Os números são provocadores. A cada ano, morrem mais de três milhões de pessoas por causas relacionadas à má qualidade da água; outras 844 milhões simplesmente carecem de acesso ao elemento fundamental à vida.
Se, por um lado, a falta de água é um dos maiores dramas socioambientais de nosso tempo, por outro, o excesso dela também pode ser o infortúnio de muitas vidas. “E a população da Baixada Fluminense sabe muito bem disso”, ressaltou o engenheiro Paulo Canedo de Magalhães, do Laboratório de Hidrologia do Instituto Alberto Luiz Coimbra de Pós-graduação e Pesquisa de Engenharia (Coppe), da Universidade Federal do Rio de Janeiro (UFRJ). O tema, que, em geral, só é lembrado em situações de calamidade ou emergência, foi assunto de destaque na última quinta-feira (14/6) durante evento acadêmico paralelo à Rio+20.

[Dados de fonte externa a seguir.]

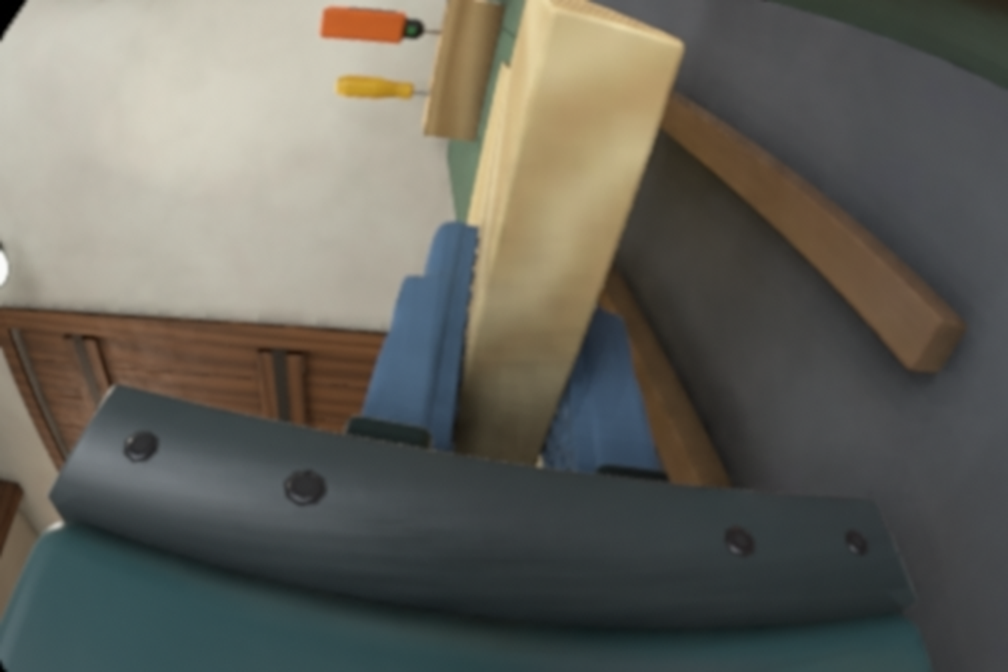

“Por conta do regime das águas, os moradores da região sofrem com um ciclo perverso de empobrecimento crônico”, disse Magalhães. Segundo ele, toda a renda que as famílias somam ao longo do ano é gasta com prejuízos decorrentes das chuvas. “E elas sabem que o ano seguinte será sempre pior do que o que se passou.” Nas palavras do engenheiro da UFRJ, “a vida sem perspectiva é como se fosse uma morte”.
Parte da solução
Pesquisadores da Coppe trabalham na continuidade de uma ideia que vem se mostrando eficaz para a amenização dos problemas de inundação que a Baixada Fluminense enfrenta. É o Projeto Iguaçu, idealizado para ser um mecanismo de controle de inundações e recuperação ambiental das bacias hidrográficas dos rios Iguaçu/Botas e Sarapuí.

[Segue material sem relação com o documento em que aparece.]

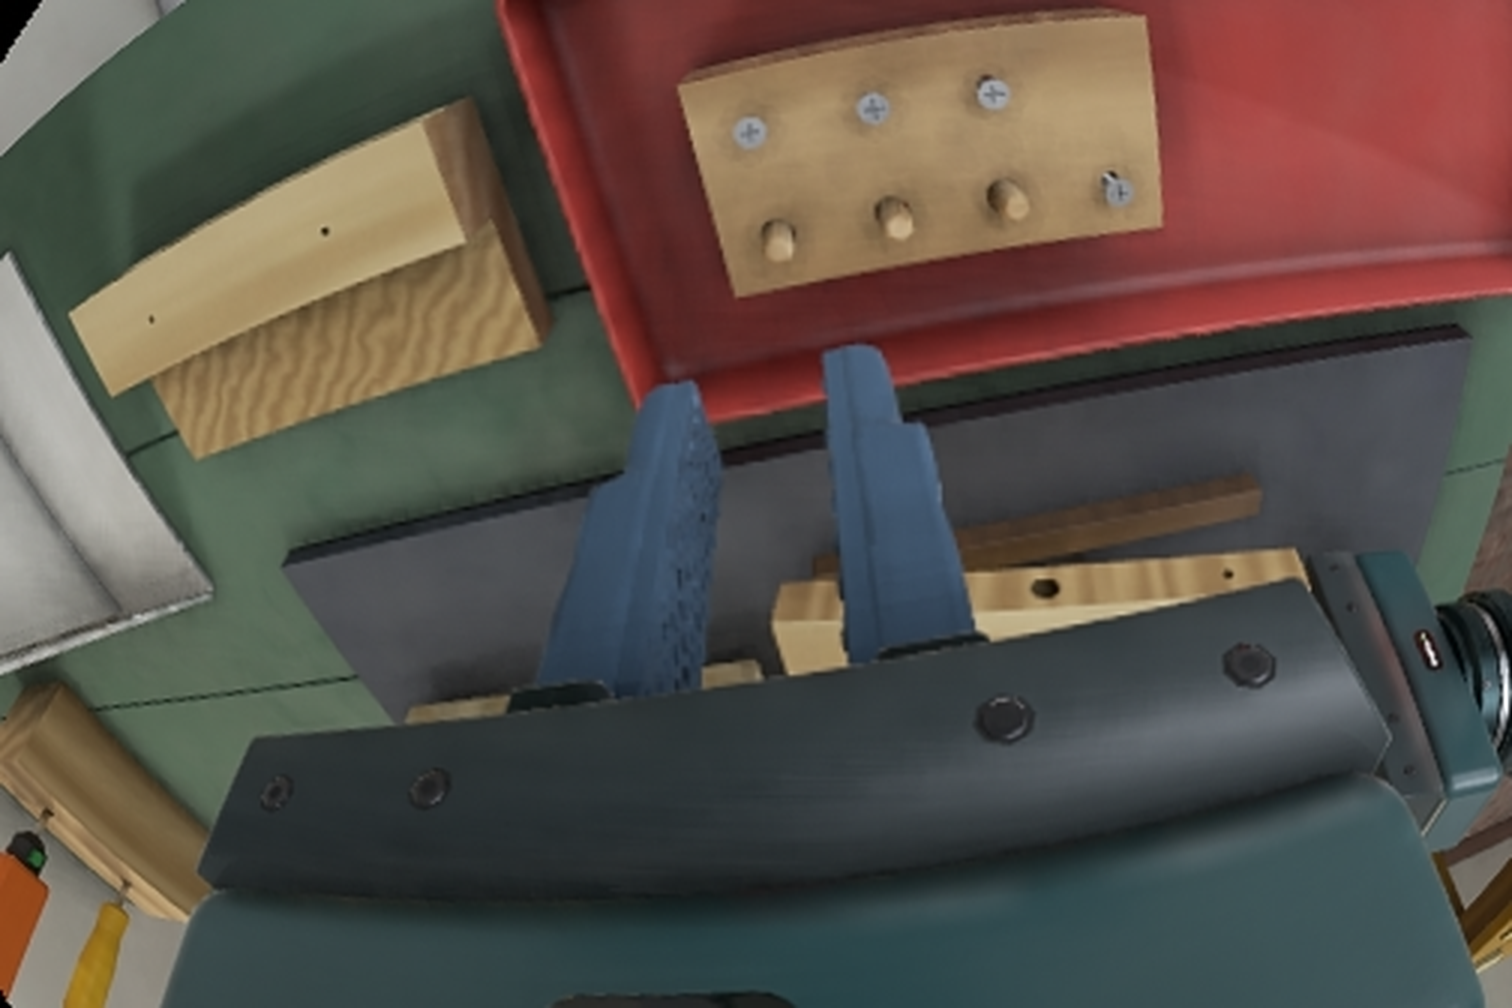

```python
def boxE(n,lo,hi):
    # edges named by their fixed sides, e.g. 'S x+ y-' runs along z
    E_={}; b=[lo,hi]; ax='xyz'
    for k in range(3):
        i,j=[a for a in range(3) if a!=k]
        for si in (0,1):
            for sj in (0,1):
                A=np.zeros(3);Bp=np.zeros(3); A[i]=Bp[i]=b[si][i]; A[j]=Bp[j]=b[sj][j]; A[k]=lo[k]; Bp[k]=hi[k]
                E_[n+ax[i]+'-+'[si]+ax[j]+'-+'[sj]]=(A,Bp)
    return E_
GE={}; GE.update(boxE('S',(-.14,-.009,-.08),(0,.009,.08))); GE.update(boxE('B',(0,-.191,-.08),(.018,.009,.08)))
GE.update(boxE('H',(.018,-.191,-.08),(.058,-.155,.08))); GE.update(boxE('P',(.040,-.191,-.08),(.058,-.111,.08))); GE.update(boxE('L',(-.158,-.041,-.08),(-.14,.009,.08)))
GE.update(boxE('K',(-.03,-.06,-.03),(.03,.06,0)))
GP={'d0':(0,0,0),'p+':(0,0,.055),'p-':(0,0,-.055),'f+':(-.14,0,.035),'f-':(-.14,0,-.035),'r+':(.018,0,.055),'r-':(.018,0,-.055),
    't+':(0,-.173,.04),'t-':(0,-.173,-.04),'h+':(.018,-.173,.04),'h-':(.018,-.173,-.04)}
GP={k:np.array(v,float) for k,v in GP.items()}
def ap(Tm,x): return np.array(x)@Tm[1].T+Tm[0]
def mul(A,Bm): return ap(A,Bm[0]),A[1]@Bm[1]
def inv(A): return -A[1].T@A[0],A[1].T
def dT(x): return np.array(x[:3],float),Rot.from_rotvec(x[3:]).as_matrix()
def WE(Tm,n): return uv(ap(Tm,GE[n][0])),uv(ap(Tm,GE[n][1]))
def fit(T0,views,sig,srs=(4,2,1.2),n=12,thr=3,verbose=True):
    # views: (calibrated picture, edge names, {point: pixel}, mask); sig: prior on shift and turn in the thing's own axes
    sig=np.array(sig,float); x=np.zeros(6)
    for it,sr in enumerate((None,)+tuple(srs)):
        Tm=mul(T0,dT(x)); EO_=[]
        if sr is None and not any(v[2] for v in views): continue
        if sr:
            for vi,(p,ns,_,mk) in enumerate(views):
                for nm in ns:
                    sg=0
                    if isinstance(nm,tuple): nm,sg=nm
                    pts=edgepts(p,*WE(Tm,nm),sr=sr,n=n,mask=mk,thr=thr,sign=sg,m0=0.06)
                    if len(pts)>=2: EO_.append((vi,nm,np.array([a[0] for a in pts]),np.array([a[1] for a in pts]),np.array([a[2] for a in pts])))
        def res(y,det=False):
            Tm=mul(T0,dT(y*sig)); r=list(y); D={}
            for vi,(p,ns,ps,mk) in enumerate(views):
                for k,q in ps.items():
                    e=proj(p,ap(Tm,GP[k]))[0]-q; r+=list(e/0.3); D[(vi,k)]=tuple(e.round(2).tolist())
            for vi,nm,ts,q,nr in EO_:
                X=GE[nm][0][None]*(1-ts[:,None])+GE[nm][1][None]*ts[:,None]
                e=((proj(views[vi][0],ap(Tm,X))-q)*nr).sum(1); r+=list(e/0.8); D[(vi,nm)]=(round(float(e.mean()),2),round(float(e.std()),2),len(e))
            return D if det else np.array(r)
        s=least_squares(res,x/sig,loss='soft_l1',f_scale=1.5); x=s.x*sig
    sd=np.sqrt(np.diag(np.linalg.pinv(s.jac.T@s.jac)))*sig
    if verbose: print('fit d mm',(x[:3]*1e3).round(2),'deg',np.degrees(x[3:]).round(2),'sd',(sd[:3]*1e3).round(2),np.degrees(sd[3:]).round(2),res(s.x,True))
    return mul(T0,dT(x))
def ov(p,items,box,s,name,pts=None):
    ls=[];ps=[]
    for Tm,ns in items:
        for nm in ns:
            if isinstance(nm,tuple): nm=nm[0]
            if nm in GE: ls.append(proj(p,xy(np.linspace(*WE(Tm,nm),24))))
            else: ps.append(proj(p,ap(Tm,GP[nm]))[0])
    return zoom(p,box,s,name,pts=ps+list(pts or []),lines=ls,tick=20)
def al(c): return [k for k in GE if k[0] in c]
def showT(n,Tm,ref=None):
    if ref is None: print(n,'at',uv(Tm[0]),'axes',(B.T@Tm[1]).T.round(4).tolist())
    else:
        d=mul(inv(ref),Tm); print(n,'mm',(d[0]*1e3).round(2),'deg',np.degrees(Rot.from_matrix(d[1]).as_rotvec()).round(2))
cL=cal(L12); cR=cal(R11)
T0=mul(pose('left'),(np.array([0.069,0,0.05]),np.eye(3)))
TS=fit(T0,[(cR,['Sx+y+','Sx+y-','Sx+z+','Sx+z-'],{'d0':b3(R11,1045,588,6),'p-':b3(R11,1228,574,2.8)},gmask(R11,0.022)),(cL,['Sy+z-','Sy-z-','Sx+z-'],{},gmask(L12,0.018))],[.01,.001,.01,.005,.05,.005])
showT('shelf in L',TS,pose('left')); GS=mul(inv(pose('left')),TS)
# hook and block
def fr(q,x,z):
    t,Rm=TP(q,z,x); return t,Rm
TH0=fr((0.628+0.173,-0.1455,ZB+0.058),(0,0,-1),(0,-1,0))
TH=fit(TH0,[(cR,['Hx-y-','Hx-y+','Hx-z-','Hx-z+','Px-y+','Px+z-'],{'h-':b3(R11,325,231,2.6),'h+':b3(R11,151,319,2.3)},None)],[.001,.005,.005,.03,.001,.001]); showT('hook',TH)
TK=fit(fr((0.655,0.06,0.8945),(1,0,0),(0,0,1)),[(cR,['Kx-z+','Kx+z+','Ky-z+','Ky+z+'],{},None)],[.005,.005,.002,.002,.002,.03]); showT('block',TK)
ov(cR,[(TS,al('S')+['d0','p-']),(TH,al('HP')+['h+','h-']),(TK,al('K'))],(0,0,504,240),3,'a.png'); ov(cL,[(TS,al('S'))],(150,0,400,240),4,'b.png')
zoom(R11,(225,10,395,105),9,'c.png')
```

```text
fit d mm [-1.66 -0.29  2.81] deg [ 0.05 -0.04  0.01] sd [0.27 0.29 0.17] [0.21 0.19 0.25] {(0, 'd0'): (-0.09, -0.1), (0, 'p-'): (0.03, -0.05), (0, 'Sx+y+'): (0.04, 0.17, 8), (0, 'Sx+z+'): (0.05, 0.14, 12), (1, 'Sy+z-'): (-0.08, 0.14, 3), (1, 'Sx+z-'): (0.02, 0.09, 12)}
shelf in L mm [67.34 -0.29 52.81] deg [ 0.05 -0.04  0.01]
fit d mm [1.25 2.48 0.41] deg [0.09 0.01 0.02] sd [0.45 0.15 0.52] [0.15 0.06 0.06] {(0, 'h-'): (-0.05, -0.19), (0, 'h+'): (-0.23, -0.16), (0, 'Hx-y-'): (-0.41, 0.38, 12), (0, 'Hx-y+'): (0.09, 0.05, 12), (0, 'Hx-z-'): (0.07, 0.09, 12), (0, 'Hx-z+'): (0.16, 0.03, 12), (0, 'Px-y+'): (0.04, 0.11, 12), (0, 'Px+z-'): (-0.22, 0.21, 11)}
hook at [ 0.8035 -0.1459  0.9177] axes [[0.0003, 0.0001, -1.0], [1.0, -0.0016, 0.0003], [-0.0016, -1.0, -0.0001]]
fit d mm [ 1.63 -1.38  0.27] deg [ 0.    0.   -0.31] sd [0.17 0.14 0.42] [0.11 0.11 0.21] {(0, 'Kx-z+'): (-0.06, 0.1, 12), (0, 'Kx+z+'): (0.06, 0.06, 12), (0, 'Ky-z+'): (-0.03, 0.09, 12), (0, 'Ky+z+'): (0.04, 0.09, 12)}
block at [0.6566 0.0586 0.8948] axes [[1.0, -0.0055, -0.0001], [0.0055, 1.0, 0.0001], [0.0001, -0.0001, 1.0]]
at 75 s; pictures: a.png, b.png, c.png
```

A área abrange 726 quilômetros quadrados, onde vivem 2,5 milhões de pessoas espalhadas por seis municípios (Nova Iguaçu, Mesquita, Belford Roxo, Nilópolis, São João de Meriti e Duque de Caxias).

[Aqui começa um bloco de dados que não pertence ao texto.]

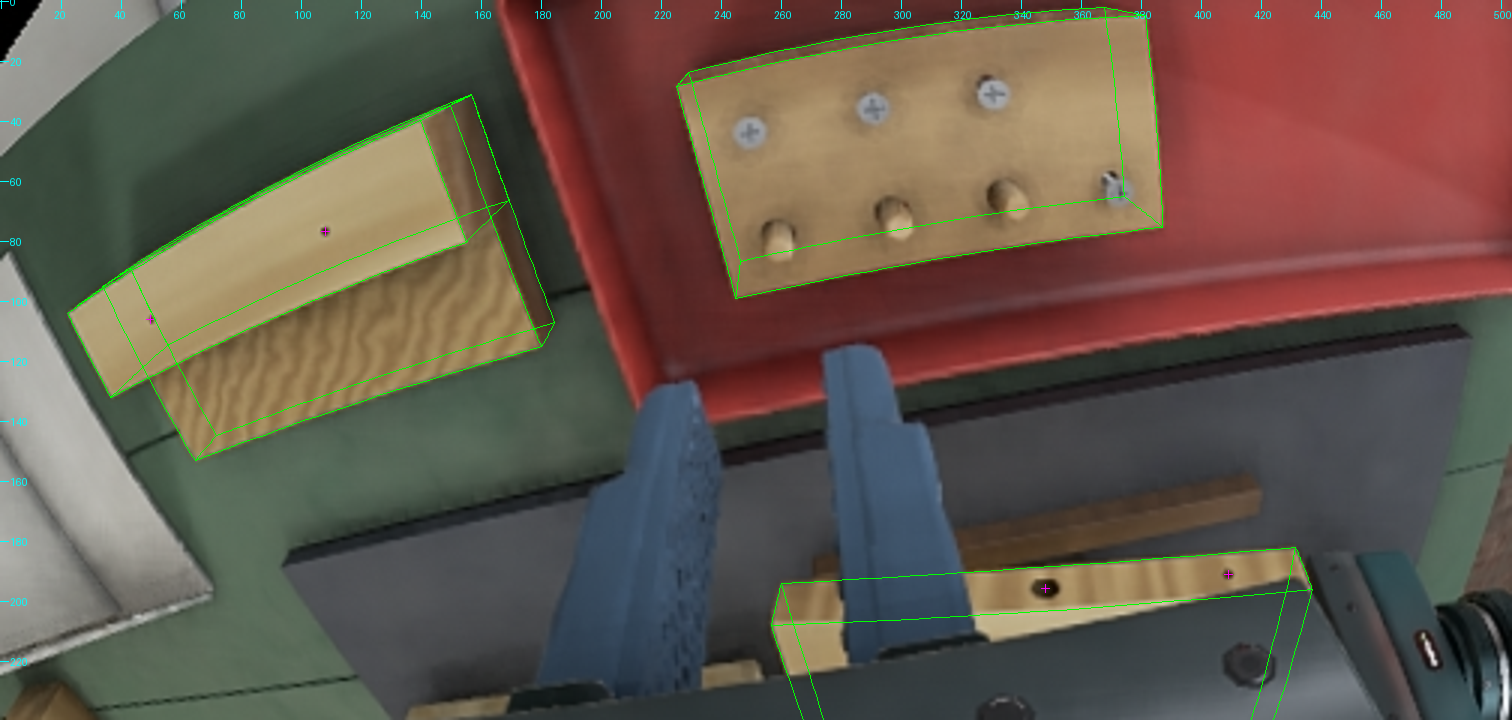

As frequentes inundações, que geralmente chegam com as chuvas de verão, são agora amenizadas por um conjunto de iniciativas de gestão e engenharia. Drenagem, barragem, reflorestamento de encostas, recuperação de nascentes são algumas das obras que estão fazendo a diferença por lá.
Margens de rios passaram a contar com urbanização mais inteligente: em vez de casas suscetíveis aos períodos de cheia, agora os locais são ocupados com parques inundáveis, avenidas-canal e áreas de mata ciliar. Nos períodos chuvosos, esses novos espaços permanecem inalterados; em tempo bom, tornam-se áreas de lazer para a população local.
“Ainda que não seja a solução completa para o problema das enchentes na região, esse alívio parcial já é, para nós, muito gratificante”, comentou Magalhães.
Observando o êxito do projeto, o governo do Espírito Santo já sinalizou interesse em adotar os mesmos procedimentos. Negociações estão a caminho e em breve os capixabas também deverão ser beneficiados pela estratégia desenvolvida na Coppe.
Regras de ocupação do solo
Os projetos de engenharia na região são apenas parte de uma resposta para os problemas socioambientais decorrentes das chuvas. “A outra parcela do desafio é repensar as políticas públicas de uso e ocupação do solo”, salientou a química Márcia Dezotti, do Laboratório de Controle de Poluição das Águas, da Coppe.
Magalhães concordou, mas lembrou de episódios que o deixaram menos otimista em relação ao assunto. “Nossa equipe já sugeriu regras de uso e ocupação para o local. Mas é complicado: regras são algo que os municípios não costumam seguir.” Segundo o engenheiro, as cidades nem sempre têm aptidão técnica, financeira ou operacional para lidar com a questão.
Encerrando o encontro, Dezotti teceu considerações sobre as políticas de habitação – ou a falta delas – que se consolidaram no país. A pesquisadora censurou o fato de o poder público não gerenciar a ocupação de áreas críticas de forma adequada.
“Conhecendo a dinâmica hidrológica da Baixada Fluminense, por exemplo, os pesquisadores entendem que é um lugar bastante sensível, dado o regime de chuvas e a topografia local”, acrescentou. Em seguida, lançou a pergunta: “Afinal, será que a Baixada Fluminense é realmente um lugar que deve ser habitado?”.